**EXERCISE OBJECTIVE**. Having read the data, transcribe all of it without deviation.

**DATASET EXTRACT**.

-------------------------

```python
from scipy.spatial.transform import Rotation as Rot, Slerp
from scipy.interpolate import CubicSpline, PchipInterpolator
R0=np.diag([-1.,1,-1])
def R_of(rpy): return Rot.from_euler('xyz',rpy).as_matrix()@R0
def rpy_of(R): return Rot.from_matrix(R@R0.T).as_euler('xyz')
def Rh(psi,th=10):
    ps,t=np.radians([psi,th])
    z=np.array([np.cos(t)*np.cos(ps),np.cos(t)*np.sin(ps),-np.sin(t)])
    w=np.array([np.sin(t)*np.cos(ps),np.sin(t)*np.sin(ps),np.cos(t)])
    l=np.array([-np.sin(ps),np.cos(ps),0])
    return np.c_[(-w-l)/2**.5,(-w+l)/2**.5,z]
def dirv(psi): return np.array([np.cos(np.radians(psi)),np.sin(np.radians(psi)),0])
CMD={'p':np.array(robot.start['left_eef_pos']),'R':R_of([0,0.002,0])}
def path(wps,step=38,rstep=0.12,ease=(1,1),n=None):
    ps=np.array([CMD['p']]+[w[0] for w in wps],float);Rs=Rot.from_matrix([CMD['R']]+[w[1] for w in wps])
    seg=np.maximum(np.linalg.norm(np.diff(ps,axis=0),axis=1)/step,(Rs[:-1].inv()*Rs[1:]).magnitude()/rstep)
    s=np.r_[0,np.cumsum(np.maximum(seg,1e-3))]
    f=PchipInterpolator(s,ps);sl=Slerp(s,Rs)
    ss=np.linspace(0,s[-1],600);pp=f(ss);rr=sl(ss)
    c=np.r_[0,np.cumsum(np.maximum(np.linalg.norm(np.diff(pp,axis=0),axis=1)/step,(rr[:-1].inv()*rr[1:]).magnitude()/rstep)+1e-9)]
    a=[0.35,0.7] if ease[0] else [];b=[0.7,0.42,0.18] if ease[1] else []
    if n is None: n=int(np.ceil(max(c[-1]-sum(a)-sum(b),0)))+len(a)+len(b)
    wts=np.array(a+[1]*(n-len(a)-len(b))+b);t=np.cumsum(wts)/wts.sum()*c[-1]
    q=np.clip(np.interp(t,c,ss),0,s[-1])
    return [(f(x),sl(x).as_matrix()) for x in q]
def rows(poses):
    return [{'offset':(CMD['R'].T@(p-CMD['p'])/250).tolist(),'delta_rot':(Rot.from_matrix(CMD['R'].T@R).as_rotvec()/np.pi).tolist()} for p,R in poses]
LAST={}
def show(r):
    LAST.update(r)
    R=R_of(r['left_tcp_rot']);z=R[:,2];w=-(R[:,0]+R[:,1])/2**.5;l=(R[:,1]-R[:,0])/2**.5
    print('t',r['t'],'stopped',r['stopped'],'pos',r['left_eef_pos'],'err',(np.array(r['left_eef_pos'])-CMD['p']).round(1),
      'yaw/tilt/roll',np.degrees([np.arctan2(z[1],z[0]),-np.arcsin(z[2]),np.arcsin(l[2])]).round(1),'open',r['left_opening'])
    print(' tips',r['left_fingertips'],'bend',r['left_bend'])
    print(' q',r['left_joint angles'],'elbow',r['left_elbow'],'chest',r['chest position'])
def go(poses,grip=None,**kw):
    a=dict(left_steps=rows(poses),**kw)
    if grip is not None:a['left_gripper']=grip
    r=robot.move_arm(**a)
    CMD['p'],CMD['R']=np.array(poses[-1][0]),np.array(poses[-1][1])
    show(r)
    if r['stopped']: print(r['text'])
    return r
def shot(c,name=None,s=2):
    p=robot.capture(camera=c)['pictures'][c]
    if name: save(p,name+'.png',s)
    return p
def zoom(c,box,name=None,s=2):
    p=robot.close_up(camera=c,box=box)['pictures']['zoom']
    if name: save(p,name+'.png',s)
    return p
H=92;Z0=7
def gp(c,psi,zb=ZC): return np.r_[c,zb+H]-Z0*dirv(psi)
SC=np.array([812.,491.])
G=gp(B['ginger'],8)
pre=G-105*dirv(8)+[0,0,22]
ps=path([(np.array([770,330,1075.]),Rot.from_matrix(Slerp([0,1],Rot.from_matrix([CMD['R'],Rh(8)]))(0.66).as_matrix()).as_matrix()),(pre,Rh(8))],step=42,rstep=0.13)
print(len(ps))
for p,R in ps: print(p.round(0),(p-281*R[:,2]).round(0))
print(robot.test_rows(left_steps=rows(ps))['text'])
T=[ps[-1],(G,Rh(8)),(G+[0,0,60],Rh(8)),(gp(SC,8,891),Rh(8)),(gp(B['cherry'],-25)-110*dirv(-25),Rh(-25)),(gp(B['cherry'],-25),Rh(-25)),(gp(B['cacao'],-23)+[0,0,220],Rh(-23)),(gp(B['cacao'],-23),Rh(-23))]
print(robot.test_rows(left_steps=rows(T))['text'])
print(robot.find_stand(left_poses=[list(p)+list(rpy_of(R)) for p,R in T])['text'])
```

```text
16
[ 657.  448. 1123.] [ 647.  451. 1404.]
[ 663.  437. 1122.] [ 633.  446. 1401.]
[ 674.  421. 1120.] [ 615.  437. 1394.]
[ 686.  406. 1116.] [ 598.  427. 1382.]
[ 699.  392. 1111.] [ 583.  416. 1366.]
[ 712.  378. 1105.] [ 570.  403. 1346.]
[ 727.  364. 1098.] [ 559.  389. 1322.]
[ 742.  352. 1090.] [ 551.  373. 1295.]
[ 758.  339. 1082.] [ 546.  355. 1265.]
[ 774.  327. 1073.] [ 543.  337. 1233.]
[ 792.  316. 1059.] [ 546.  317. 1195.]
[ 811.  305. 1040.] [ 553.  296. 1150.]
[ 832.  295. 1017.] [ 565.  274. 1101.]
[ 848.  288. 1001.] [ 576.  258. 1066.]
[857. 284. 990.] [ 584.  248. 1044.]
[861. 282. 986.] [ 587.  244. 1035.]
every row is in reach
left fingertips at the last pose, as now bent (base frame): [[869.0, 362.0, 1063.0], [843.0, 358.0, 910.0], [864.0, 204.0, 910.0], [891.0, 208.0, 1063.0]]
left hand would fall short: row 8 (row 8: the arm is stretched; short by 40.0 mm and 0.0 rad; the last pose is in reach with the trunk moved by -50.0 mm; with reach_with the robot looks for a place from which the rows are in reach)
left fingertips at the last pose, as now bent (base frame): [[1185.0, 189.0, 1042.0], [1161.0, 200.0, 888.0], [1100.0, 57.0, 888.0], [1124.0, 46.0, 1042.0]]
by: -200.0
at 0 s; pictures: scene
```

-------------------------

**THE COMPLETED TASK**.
```python
from scipy.spatial.transform import Rotation as Rot, Slerp
from scipy.interpolate import CubicSpline, PchipInterpolator
R0=np.diag([-1.,1,-1])
def R_of(rpy): return Rot.from_euler('xyz',rpy).as_matrix()@R0
def rpy_of(R): return Rot.from_matrix(R@R0.T).as_euler('xyz')
def Rh(psi,th=10):
    ps,t=np.radians([psi,th])
    z=np.array([np.cos(t)*np.cos(ps),np.cos(t)*np.sin(ps),-np.sin(t)])
    w=np.array([np.sin(t)*np.cos(ps),np.sin(t)*np.sin(ps),np.cos(t)])
    l=np.array([-np.sin(ps),np.cos(ps),0])
    return np.c_[(-w-l)/2**.5,(-w+l)/2**.5,z]
def dirv(psi): return np.array([np.cos(np.radians(psi)),np.sin(np.radians(psi)),0])
CMD={'p':np.array(robot.start['left_eef_pos']),'R':R_of([0,0.002,0])}
def path(wps,step=38,rstep=0.12,ease=(1,1),n=None):
    ps=np.array([CMD['p']]+[w[0] for w in wps],float);Rs=Rot.from_matrix([CMD['R']]+[w[1] for w in wps])
    seg=np.maximum(np.linalg.norm(np.diff(ps,axis=0),axis=1)/step,(Rs[:-1].inv()*Rs[1:]).magnitude()/rstep)
    s=np.r_[0,np.cumsum(np.maximum(seg,1e-3))]
    f=PchipInterpolator(s,ps);sl=Slerp(s,Rs)
    ss=np.linspace(0,s[-1],600);pp=f(ss);rr=sl(ss)
    c=np.r_[0,np.cumsum(np.maximum(np.linalg.norm(np.diff(pp,axis=0),axis=1)/step,(rr[:-1].inv()*rr[1:]).magnitude()/rstep)+1e-9)]
    a=[0.35,0.7] if ease[0] else [];b=[0.7,0.42,0.18] if ease[1] else []
    if n is None: n=int(np.ceil(max(c[-1]-sum(a)-sum(b),0)))+len(a)+len(b)
    wts=np.array(a+[1]*(n-len(a)-len(b))+b);t=np.cumsum(wts)/wts.sum()*c[-1]
    q=np.clip(np.interp(t,c,ss),0,s[-1])
    return [(f(x),sl(x).as_matrix()) for x in q]
def rows(poses):
    return [{'offset':(CMD['R'].T@(p-CMD['p'])/250).tolist(),'delta_rot':(Rot.from_matrix(CMD['R'].T@R).as_rotvec()/np.pi).tolist()} for p,R in poses]
LAST={}
def show(r):
    LAST.update(r)
    R=R_of(r['left_tcp_rot']);z=R[:,2];w=-(R[:,0]+R[:,1])/2**.5;l=(R[:,1]-R[:,0])/2**.5
    print('t',r['t'],'stopped',r['stopped'],'pos',r['left_eef_pos'],'err',(np.array(r['left_eef_pos'])-CMD['p']).round(1),
      'yaw/tilt/roll',np.degrees([np.arctan2(z[1],z[0]),-np.arcsin(z[2]),np.arcsin(l[2])]).round(1),'open',r['left_opening'])
    print(' tips',r['left_fingertips'],'bend',r['left_bend'])
    print(' q',r['left_joint angles'],'elbow',r['left_elbow'],'chest',r['chest position'])
def go(poses,grip=None,**kw):
    a=dict(left_steps=rows(poses),**kw)
    if grip is not None:a['left_gripper']=grip
    r=robot.move_arm(**a)
    CMD['p'],CMD['R']=np.array(poses[-1][0]),np.array(poses[-1][1])
    show(r)
    if r['stopped']: print(r['text'])
    return r
def shot(c,name=None,s=2):
    p=robot.capture(camera=c)['pictures'][c]
    if name: save(p,name+'.png',s)
    return p
def zoom(c,box,name=None,s=2):
    p=robot.close_up(camera=c,box=box)['pictures']['zoom']
    if name: save(p,name+'.png',s)
    return p
H=92;Z0=7
def gp(c,psi,zb=ZC): return np.r_[c,zb+H]-Z0*dirv(psi)
SC=np.array([812.,491.])
G=gp(B['ginger'],8)
pre=G-105*dirv(8)+[0,0,22]
ps=path([(np.array([770,330,1075.]),Rot.from_matrix(Slerp([0,1],Rot.from_matrix([CMD['R'],Rh(8)]))(0.66).as_matrix()).as_matrix()),(pre,Rh(8))],step=42,rstep=0.13)
print(len(ps))
for p,R in ps: print(p.round(0),(p-281*R[:,2]).round(0))
print(robot.test_rows(left_steps=rows(ps))['text'])
T=[ps[-1],(G,Rh(8)),(G+[0,0,60],Rh(8)),(gp(SC,8,891),Rh(8)),(gp(B['cherry'],-25)-110*dirv(-25),Rh(-25)),(gp(B['cherry'],-25),Rh(-25)),(gp(B['cacao'],-23)+[0,0,220],Rh(-23)),(gp(B['cacao'],-23),Rh(-23))]
print(robot.test_rows(left_steps=rows(T))['text'])
print(robot.find_stand(left_poses=[list(p)+list(rpy_of(R)) for p,R in T])['text'])
```

```text
16
[ 657.  448. 1123.] [ 647.  451. 1404.]
[ 663.  437. 1122.] [ 633.  446. 1401.]
[ 674.  421. 1120.] [ 615.  437. 1394.]
[ 686.  406. 1116.] [ 598.  427. 1382.]
[ 699.  392. 1111.] [ 583.  416. 1366.]
[ 712.  378. 1105.] [ 570.  403. 1346.]
[ 727.  364. 1098.] [ 559.  389. 1322.]
[ 742.  352. 1090.] [ 551.  373. 1295.]
[ 758.  339. 1082.] [ 546.  355. 1265.]
[ 774.  327. 1073.] [ 543.  337. 1233.]
[ 792.  316. 1059.] [ 546.  317. 1195.]
[ 811.  305. 1040.] [ 553.  296. 1150.]
[ 832.  295. 1017.] [ 565.  274. 1101.]
[ 848.  288. 1001.] [ 576.  258. 1066.]
[857. 284. 990.] [ 584.  248. 1044.]
[861. 282. 986.] [ 587.  244. 1035.]
every row is in reach
left fingertips at the last pose, as now bent (base frame): [[869.0, 362.0, 1063.0], [843.0, 358.0, 910.0], [864.0, 204.0, 910.0], [891.0, 208.0, 1063.0]]
left hand would fall short: row 8 (row 8: the arm is stretched; short by 40.0 mm and 0.0 rad; the last pose is in reach with the trunk moved by -50.0 mm; with reach_with the robot looks for a place from which the rows are in reach)
left fingertips at the last pose, as now bent (base frame): [[1185.0, 189.0, 1042.0], [1161.0, 200.0, 888.0], [1100.0, 57.0, 888.0], [1124.0, 46.0, 1042.0]]
by: -200.0
at 0 s; pictures: scene
```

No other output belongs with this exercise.